The great exception is Pankaj Mishra, who specifically addresses the problem: 
"Literary criticism, in its recent American incarnation at least, has faithfully reflected the general writerly retreat from the public sphere, turning into a private language devised to yield a particular knowledge about a self-contained realm of elegant consumption. It is hard to imagine recent American literature provoking a critical response in the way of Kazin’s magnificent study “On Native Grounds” (1942), which sensitively recorded the evolution of many literary sensibilities against a prewar backdrop of continuous crisis and struggle."
And Mishra continues: "Deprived of a whole vocabulary of moral concern, which traditionally enlisted it into a humanistic culture, literary criticism was always destined to turn into a kind of competitive connoisseurship — a parlor game for the increasingly professional producers as well as the passive consumers of literature." Literature has fled the field, and criticism followed after it. And what's the field, exactly? The culture as whole and our ability, our responsibility, to shape it. No matter how difficult that may be. Making small, beautiful things on the periphery is not enough, either for the artist or the critic.

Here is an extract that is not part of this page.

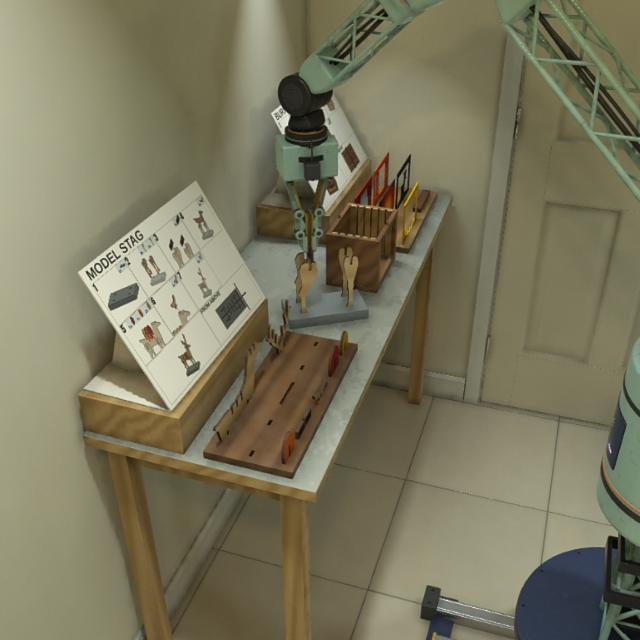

Again, that's what I love about Kazin (and another of the essayists, Elif Batuman), the sense of urgency he conveys, the sense of importance: By understanding Thoreau, we understand something about ourselves, and then great things are possible.


I would extend it, of course. Understanding Martha Graham lands us in the same spot. Or understanding Tennessee Williams or Robert Rauchenberg or Georgia O'Keeffe or Gertrude Stein or Duke Ellington. Because they all lead us someplace amazing.

At some point, the "meta" consideration leaves us aching to encounter art, and art, life. Batuman's essay, for example, which starts out by explaining how Freud's "Interpretation of Dreams" made the usefulness of interpretation, of criticism, apparent to her, sharpens the appetite for texts to read in the way she suggests. We want to work on the "vindication of life by the imagination" that Kazin talks about, and it's not a matter of passing interest.

My problem with the New York Times book review is that doesn't seem to encourage the wide-ranging criticism that Kazin describes. It pulls back from commitments -- even to the critical spirit itself and the conditions that make it possible. It publishes small, well-made reviews that don't color outside the lines. Everything is neat and tidy. And peripheral, because connections to the rest of the culture (using culture broadly) rarely are made.

Dear Editors, You have the power to make the case for the importance of criticism in your pages every week. You don't need special issues -- you need the courage to re-imagine your own reviewing practices.